What is the most challenging project you've worked on at GE?

One of the more challenging projects I've worked on in recent years was the recent compliance remediation efforts across GE Capital. GE Capital is now being regulated by the Office of Thrift Supervision, and with new regulations, a lot of our operating practices need to be revamped for the increased regulatory scrutiny they are receiving.

The biggest challenge came in interpreting a complex but immature set of regulations and understanding how to implement controls on an evolving target of requirements. This really challenged my team and I to think creatively and ultimately imagine, research and consider all possible directions that the regulation might go and design a solution that was flexible, scalable and, of course, secure while not adversely impacting the critical operating procedures of the business.

What are the top technical skills that you take pride in possessing and/or still draw upon for your job?

Problem analysis is a skill that transcends all roles. The ability to drill into areas, have the confidence to ask the tough questions, and deal with uncomfortable answers is critical for any leader to truly be successful.

I've also always been a bit of a techno geek, so I like to understand the technology I'm supporting and spend a significant portion of my time making sure I truly understand the core components of any platform we bring in.

That deeper dive has given me a significant base of technical skills to draw upon, ranging from power infrastructure through detailed networking routing up through the compute tech stack to database tuning, application development principles, and user interface design.

Those two areas coupled with strong relationship management and leadership abilities make up the skills I constantly draw upon in my roles.

What is the best piece of career advice you can offer IT folks embarking on a technical career at GE?

Change can be quick, but it shouldn't be rushed.

I've switched between technology areas during the past 12 years and have often moved into a role where my team has greater domain expertise than I do.

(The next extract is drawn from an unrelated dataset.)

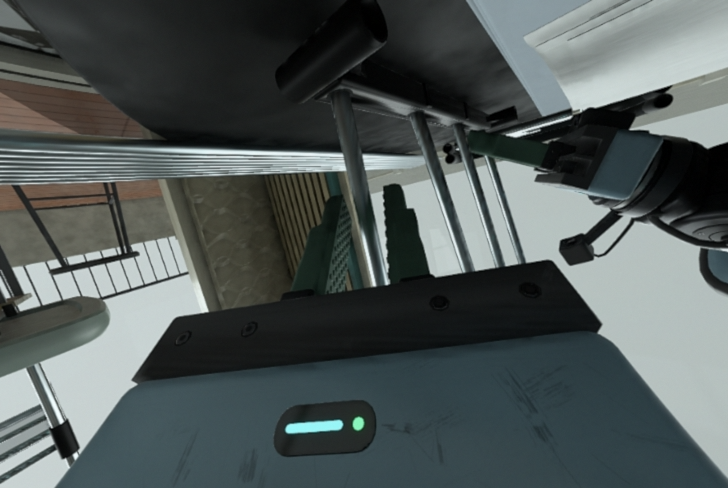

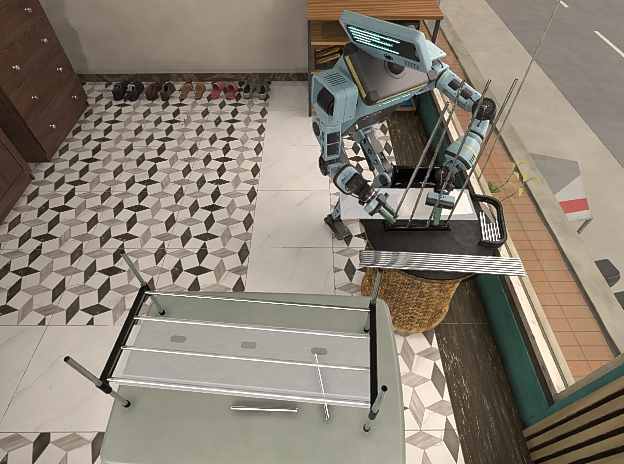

As a result, I've learned that building relationships and trust within your team early on is critical. I've also learned that patience and planning are virtues. It is vitally important to take time to learn how and why things operate the way they do before you look to make improvements. What might look like an obvious flaw on Day 1 might turn out to be a perfect strategy on Day 30.

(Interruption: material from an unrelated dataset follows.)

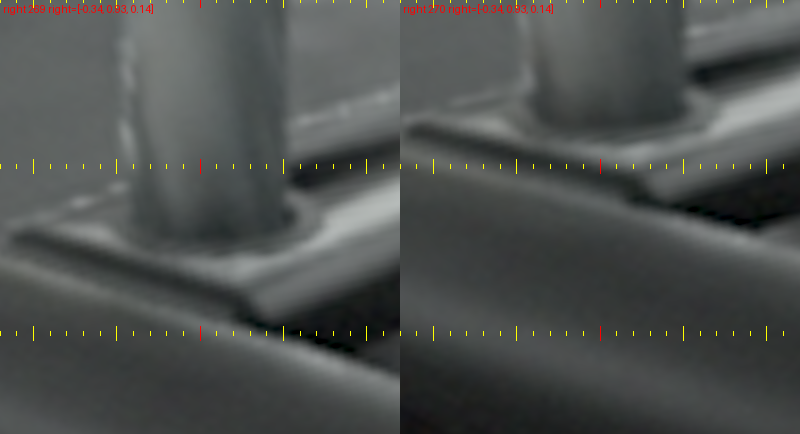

Many leaders want to put their stamp on a team in the first 30/60/90 days and often make radical changes without truly understanding the history of how the team got to where they are. My philosophy over the last few years, unless there are fundamental failure points, has been to listen and experience how the team functions, make tactical fixes to pain points, and then develop a long-term strategy based on key performance indicators. Feeding a few hungry wolves is quick - solving world hunger takes time.